The New-York Historical Society Hosts Augusta Savage A'25 Retrospective
POSTED ON: June 17, 2019
The first retrospective about the career and influence on the life and work of 1925 School of Art alumna Augusta Savage (1892-1962) closes in late July at The New-York Historical Society. Throughout her career, Savage challenged racial stereotypes while celebrating Black culture and influencing countless other leading African American artists, both through her sculptures and work as an educator and community organizer (due in part to the creation of her free Harlem Community Art Center in partnership with the Works Progress Administration).

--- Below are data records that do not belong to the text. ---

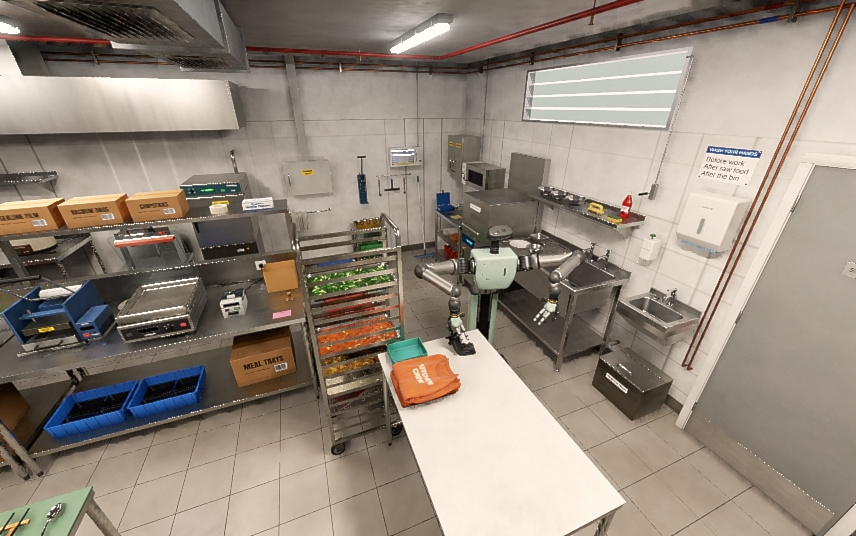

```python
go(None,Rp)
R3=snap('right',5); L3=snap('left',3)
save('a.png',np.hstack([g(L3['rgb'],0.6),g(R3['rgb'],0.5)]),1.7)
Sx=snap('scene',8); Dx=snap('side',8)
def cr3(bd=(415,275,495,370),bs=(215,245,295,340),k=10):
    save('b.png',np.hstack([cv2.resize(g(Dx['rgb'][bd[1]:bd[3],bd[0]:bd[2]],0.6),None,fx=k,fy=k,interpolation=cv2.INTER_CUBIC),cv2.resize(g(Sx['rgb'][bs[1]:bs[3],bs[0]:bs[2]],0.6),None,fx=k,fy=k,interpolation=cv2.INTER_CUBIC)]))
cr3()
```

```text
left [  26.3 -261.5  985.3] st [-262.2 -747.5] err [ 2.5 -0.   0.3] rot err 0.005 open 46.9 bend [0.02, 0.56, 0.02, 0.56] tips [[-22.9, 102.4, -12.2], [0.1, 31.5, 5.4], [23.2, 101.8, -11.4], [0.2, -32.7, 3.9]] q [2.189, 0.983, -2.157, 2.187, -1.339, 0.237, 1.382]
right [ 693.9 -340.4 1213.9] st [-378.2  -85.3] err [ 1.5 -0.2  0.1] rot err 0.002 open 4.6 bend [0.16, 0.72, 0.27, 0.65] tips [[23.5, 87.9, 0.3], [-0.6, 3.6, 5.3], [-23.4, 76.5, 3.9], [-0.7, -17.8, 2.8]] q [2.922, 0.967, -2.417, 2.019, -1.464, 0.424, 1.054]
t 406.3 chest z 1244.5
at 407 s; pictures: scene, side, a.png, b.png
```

Augusta Savage: Renaissance Woman features more than 50 works of art and archival materials that explore Savage’s legacy through her sculptures, including Gamin (c. 1930), a bust portrait of her nephew, and The Diving Boy (c. 1939), one of the few full-sized works by Savage that exists today, as well as through the work of many of the emerging artists she inspired, such as Jacob Lawrence, Gwendolyn Knight, and Romare Bearden. The exhibition also includes some of her correspondence with other African American leaders of her time like W.E.B. Du Bois.

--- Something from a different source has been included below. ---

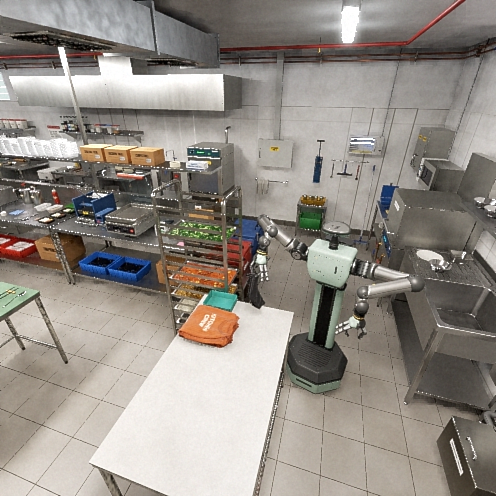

Born in Green Cove Springs, Florida, Savage used the red clay of her hometown at an early age to make sculptures. Eventually she moved to Harlem to study art in 1921 and graduated from the School of Art in just three years. She was one of 12 women artists commissioned for the 1939 World’s Fair in New York and the only African American woman selected to participate. Her piece Lift Every Voice and Sing (1939)—a 16-foot-tall sculpture of Black youth in the form of a harp, inspired by the hymn “Lift Ev’ry Voice and Sing,” also known as the Black National Anthem—was destroyed when the World’s Fair ended as Savage did not have the funds to cast the work in bronze.
The exhibition was curated by Jeffreen M. Hayes, Ph.D., and originally organized by the Cummer Museum of Art & Gardens. It is coordinated at New-York Historical by Wendy N. E. Ikemoto, Ph.D., associate curator of American art.